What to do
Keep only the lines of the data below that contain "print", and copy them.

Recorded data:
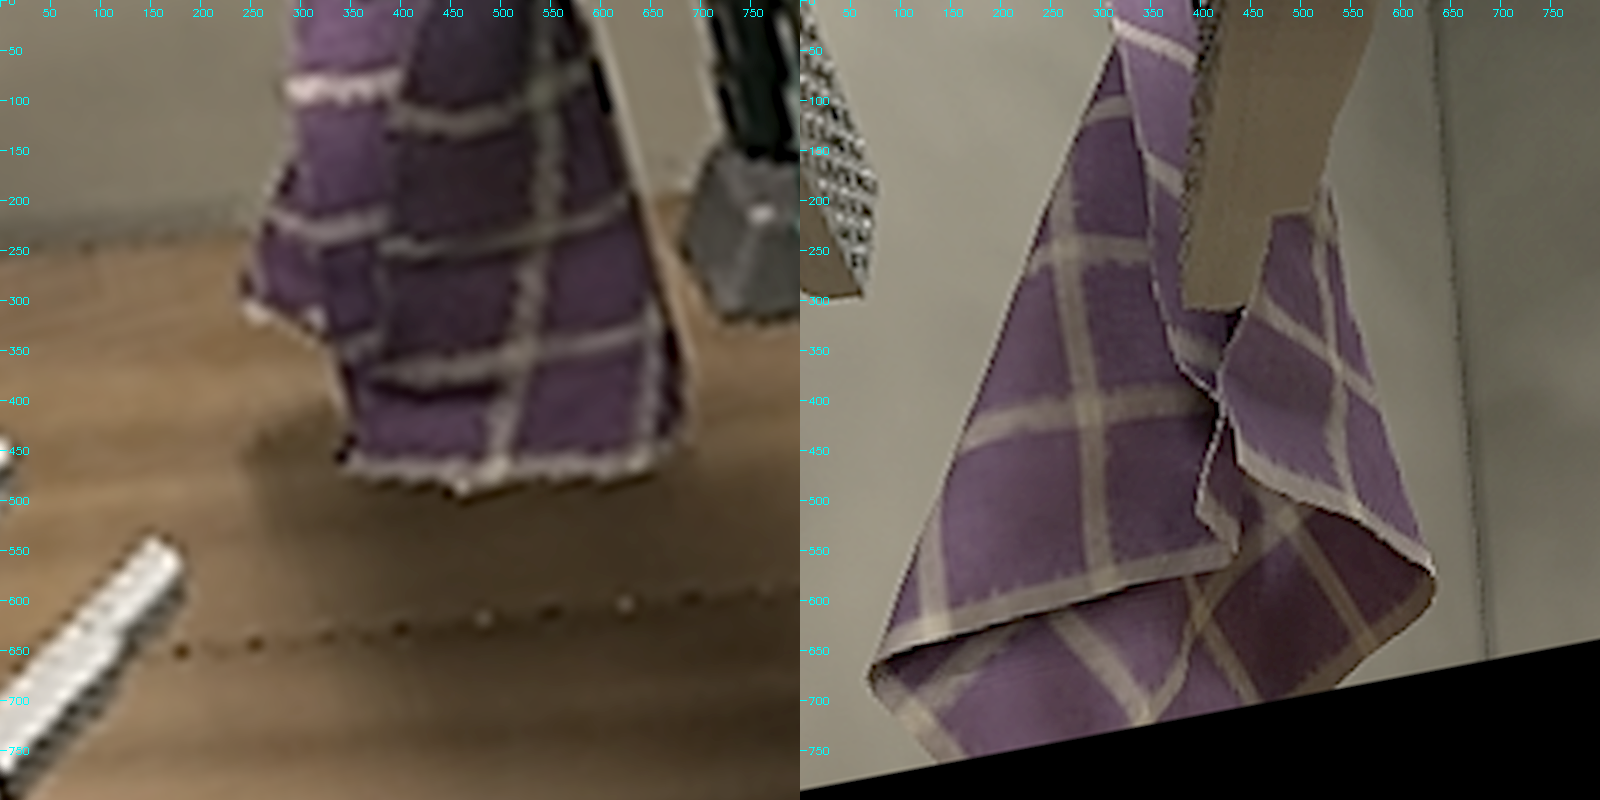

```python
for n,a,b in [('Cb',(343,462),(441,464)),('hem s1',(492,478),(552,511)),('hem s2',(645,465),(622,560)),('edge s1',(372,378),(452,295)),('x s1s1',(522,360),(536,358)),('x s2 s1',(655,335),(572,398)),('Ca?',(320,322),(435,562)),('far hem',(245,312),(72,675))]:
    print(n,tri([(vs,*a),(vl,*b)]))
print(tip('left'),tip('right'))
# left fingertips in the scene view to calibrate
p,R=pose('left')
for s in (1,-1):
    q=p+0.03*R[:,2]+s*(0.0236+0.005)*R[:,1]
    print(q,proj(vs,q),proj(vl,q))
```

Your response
    print(n,tri([(vs,*a),(vl,*b)]))
print(tip('left'),tip('right'))
    print(q,proj(vs,q),proj(vl,q))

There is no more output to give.